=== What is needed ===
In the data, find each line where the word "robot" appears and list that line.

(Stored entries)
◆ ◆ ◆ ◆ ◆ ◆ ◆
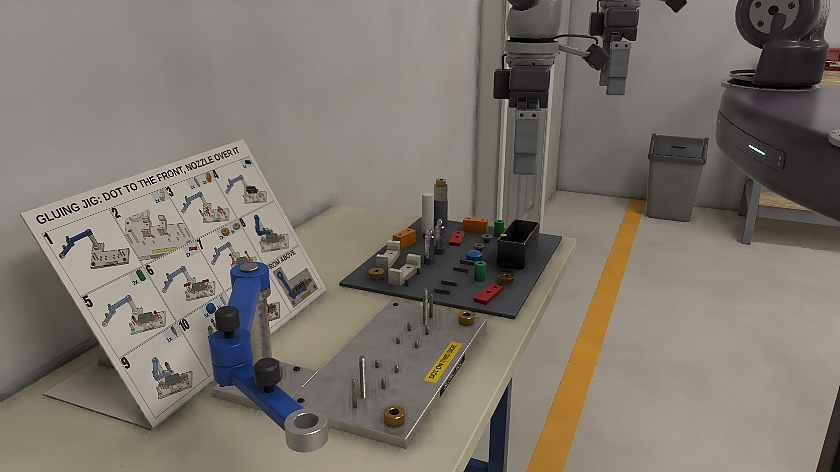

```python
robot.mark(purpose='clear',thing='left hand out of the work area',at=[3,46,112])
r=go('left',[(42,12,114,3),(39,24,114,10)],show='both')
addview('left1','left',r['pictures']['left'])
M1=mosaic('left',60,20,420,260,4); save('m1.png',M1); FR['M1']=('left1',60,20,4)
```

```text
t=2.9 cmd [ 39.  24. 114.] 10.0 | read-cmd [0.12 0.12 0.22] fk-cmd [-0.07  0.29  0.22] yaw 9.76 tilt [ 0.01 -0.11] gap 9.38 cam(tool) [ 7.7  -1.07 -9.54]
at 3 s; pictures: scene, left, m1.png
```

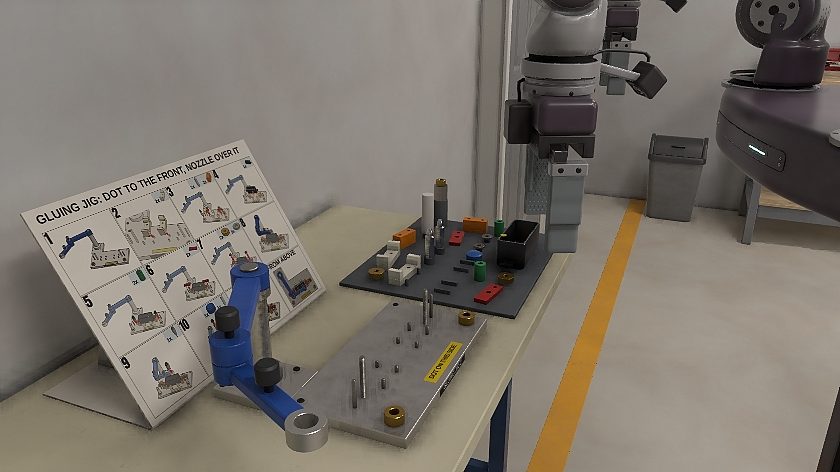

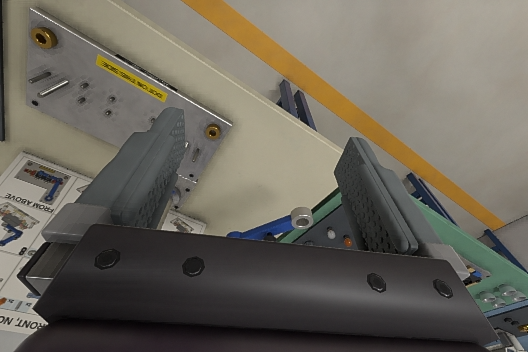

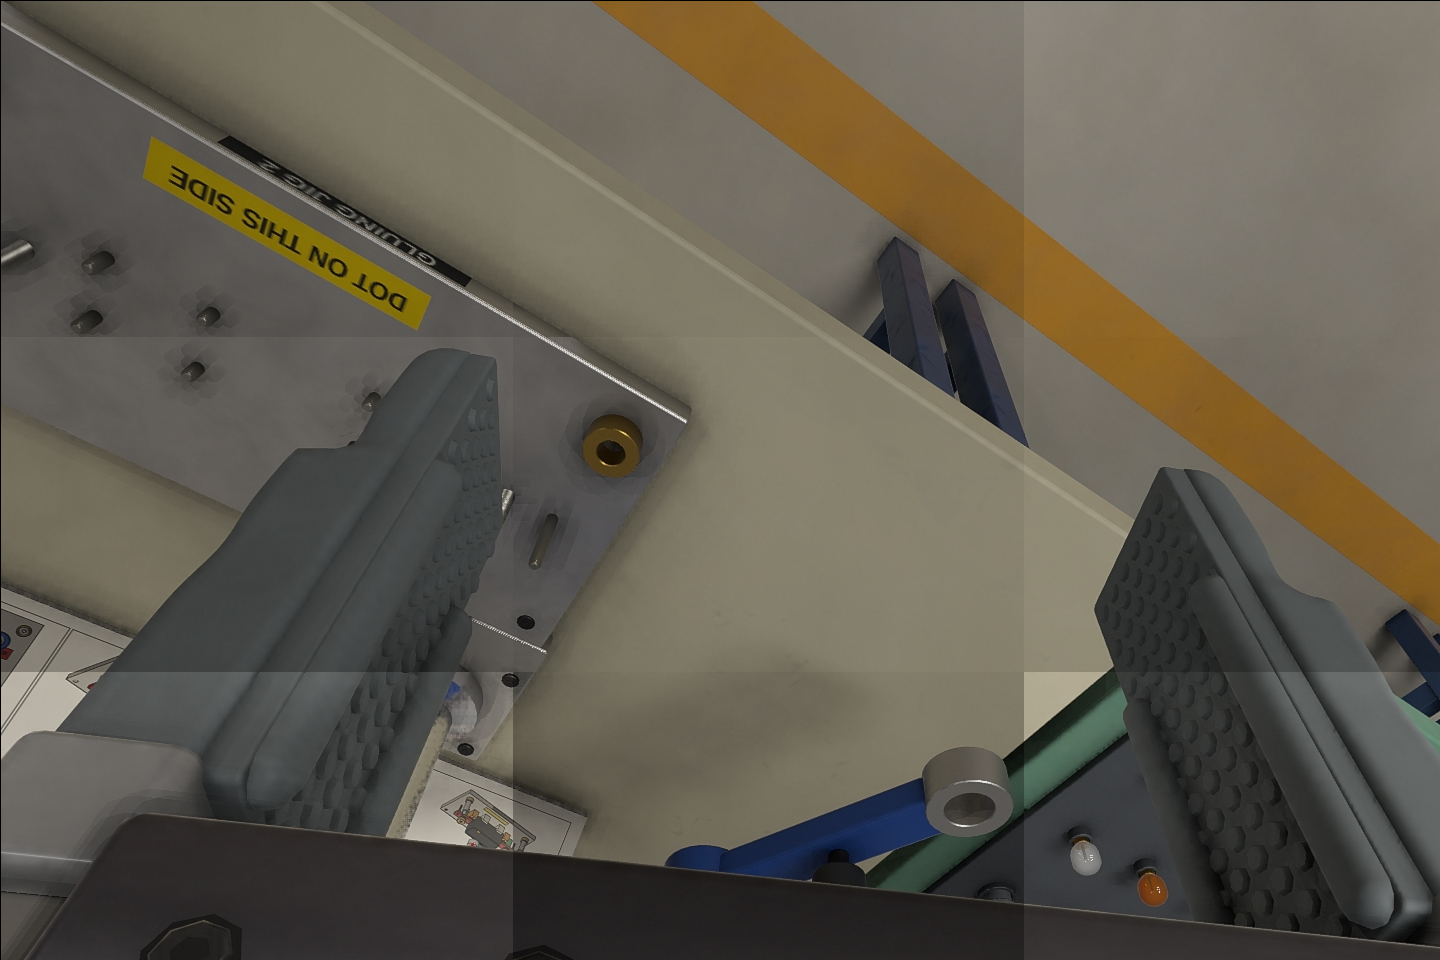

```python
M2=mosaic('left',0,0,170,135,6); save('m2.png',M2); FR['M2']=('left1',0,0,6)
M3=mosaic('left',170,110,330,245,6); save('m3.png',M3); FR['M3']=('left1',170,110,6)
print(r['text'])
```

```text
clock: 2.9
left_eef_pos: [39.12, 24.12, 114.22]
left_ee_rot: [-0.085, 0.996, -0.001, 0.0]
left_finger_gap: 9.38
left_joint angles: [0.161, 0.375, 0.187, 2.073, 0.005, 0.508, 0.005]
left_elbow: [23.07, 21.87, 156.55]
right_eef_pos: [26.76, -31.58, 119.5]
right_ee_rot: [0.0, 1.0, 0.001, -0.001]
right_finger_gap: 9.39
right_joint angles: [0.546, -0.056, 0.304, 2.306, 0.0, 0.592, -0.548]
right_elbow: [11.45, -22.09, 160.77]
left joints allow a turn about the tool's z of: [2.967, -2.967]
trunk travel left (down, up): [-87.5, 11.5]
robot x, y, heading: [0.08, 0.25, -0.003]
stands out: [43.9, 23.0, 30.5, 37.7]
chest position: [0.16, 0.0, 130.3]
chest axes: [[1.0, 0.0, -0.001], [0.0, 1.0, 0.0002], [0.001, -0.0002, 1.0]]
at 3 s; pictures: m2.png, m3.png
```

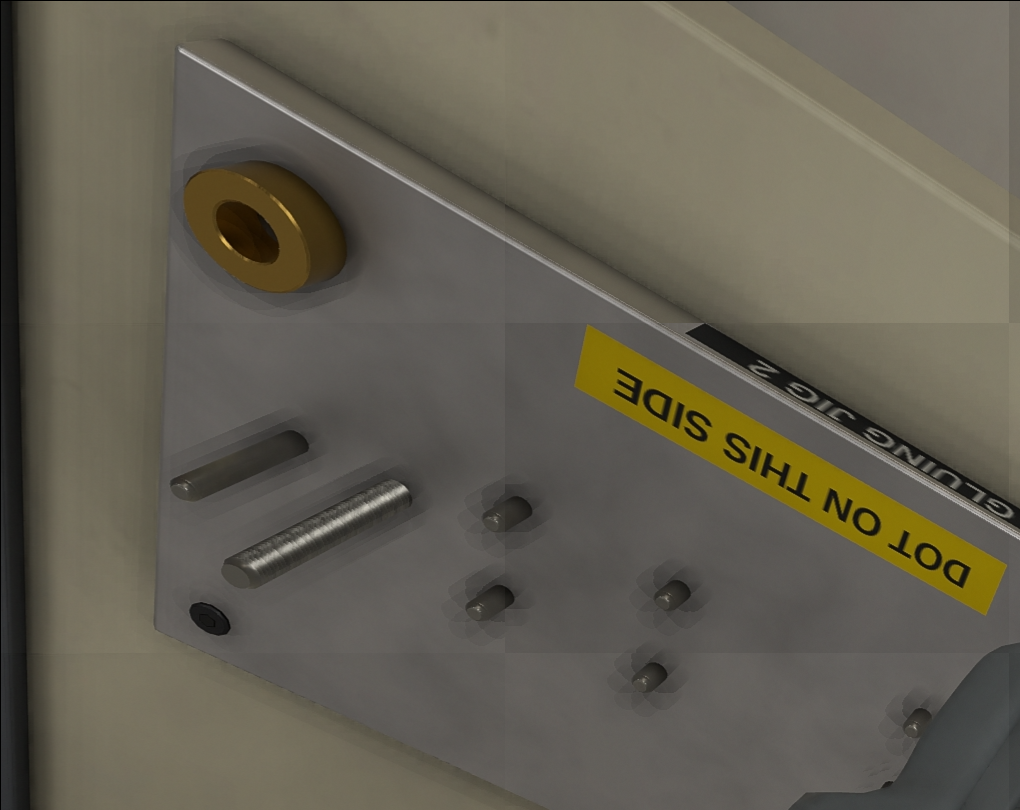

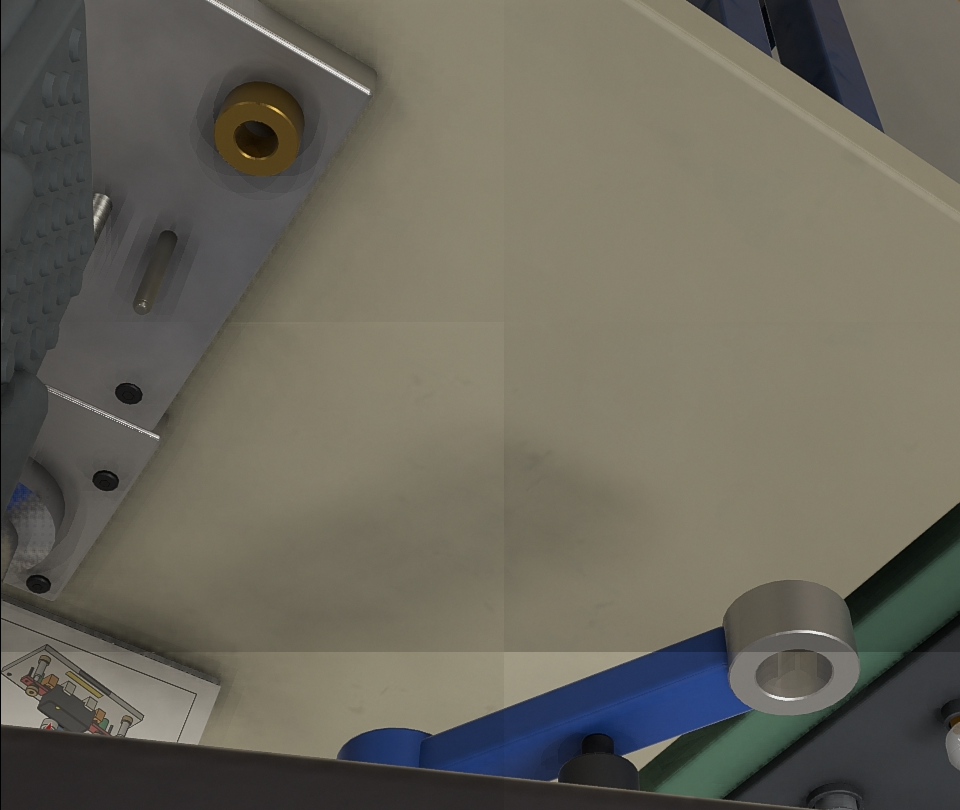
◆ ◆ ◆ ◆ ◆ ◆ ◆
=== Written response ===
robot.mark(purpose='clear',thing='left hand out of the work area',at=[3,46,112])
robot x, y, heading: [0.08, 0.25, -0.003]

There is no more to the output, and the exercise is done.